Cat throws herself a wake and this leaves Frances in turmoil and she hides away drinking whisky. Unable to cope with the situation Frances pushes her friends away and even distances herself from Jonathan. Gay told Miller that "she's gutted, she's heartbroken for her friend, but also confused and, well, just gutted."

===Pregnancy===
Frances learns that she is pregnant following Zach's departure. She decides to not inform him and decides on being a single parent. A writer from Soap World reported that Frances would ignore abdominal pains fearing that Zach will discover the truth. But her ignorance leads to her requiring surgery to save the unborn child's life. It is with this storyline that fellow characters Doug Graham (Tom Wren) and Sophie find out she has lied. They suggest that Frances still loves Zach and fears him knowing about the pregnancy. The writer added that subsequently the character "impulsively" agrees to a date with Pete "P-Dog" Reeves (James Saunders) in the hope that he can distract her from the predicament.

==Reception==
Debi Enker writing for The Age said that Winners & Losers had a problem of being to broad with the narrative. But she felt that Gay "notably" often managed "to transcend the limitations" as the "socially awkward Frances". The writer later said that Frances has a "self-sabotaging lack of confidence" and that Zach has "the patience of a saint" to put up with her "frequent eruptions of nervy insecurity". Michael Idato from The Sydney Morning Herald said that four actresses had a "palpable chemistry" but Frances and Jenny were "the most fully formed in the writing". He added that Frances is an "over-thinker" and "bright". His colleague Frances Atkinson echoed his views writing that Gay and Bergland were given more opportunity to show off their acting skills. Idato has also branded Frances awkward and bright. He added that Frances being mistaken for a lesbian was one of the series premiere's "sharper moments".

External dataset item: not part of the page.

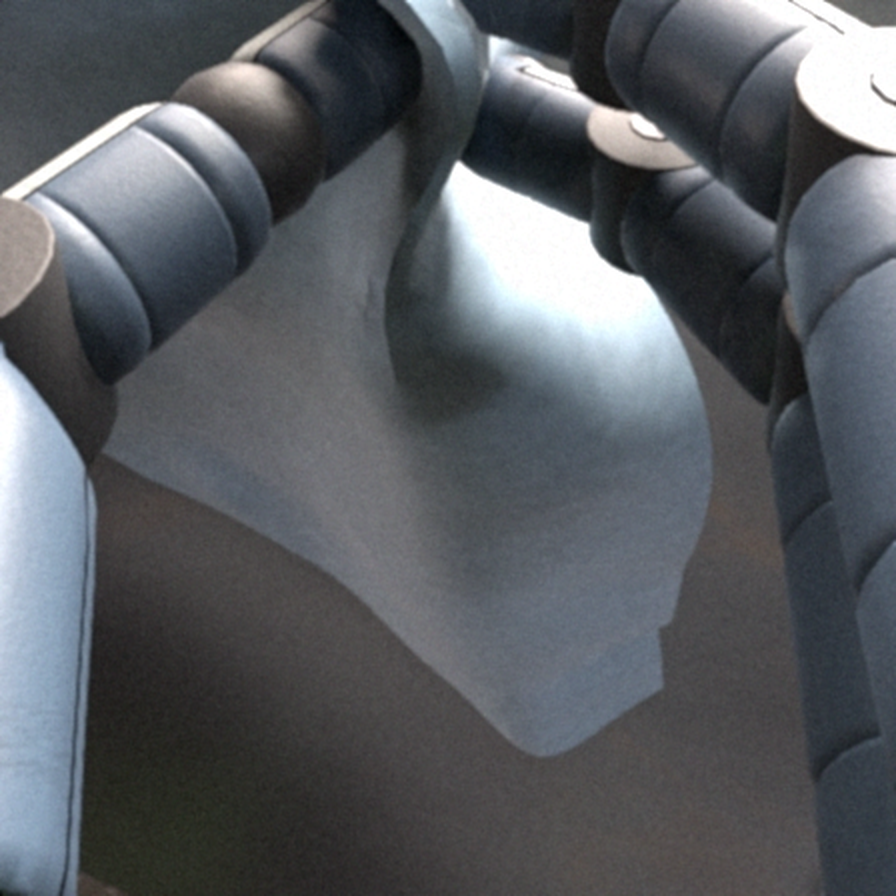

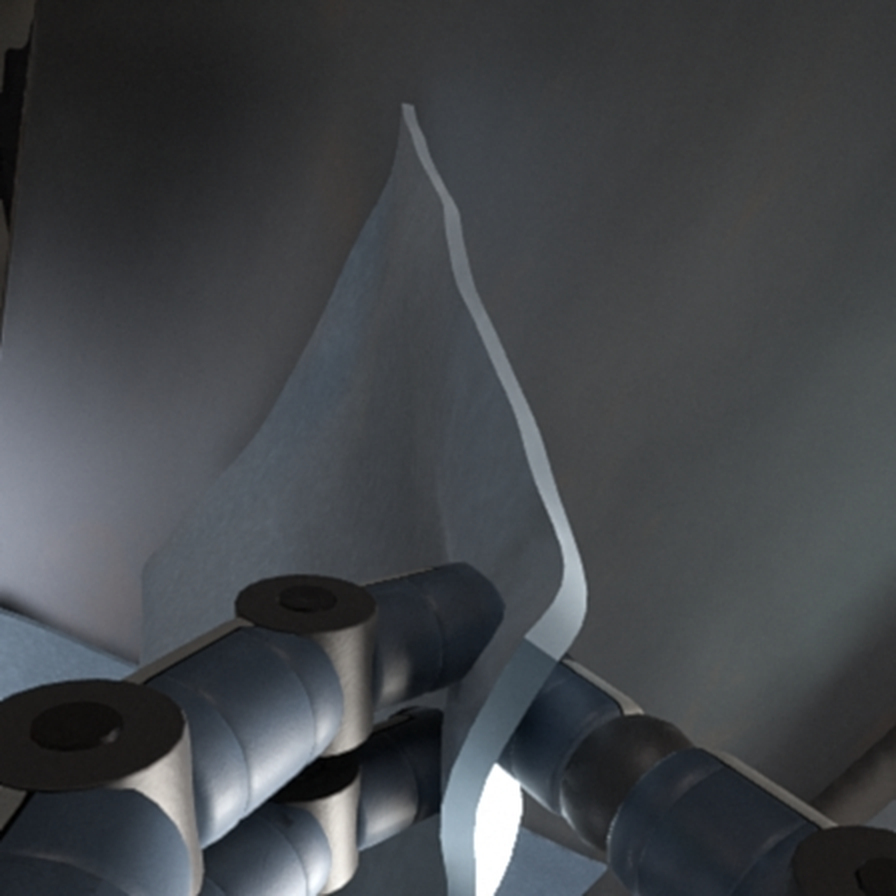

James Joyce of The Newcastle Herald branded the character a "tomboy-turned-corporate high-flyer". Nathanael Cooper from The Courier-Mail labeled Frances "the lost-in-love-and-life lawyer".
 A writer from NewsMail described her as "bright and business-savvy" and Louise Nunn of The Advertiser observed her as "delightfully repressed". A critic from The Canberra Times believed that Gay had only received good stories to work on during the show's second season. Bridget McManus (The Sydney Morning Herald) said of the episode titled "...Must Come to an End" that "there are some seriously heavy scenes but the only true tearjerker comes from the wonderful Virginia Gay as Frances, facing an unexpected goodbye."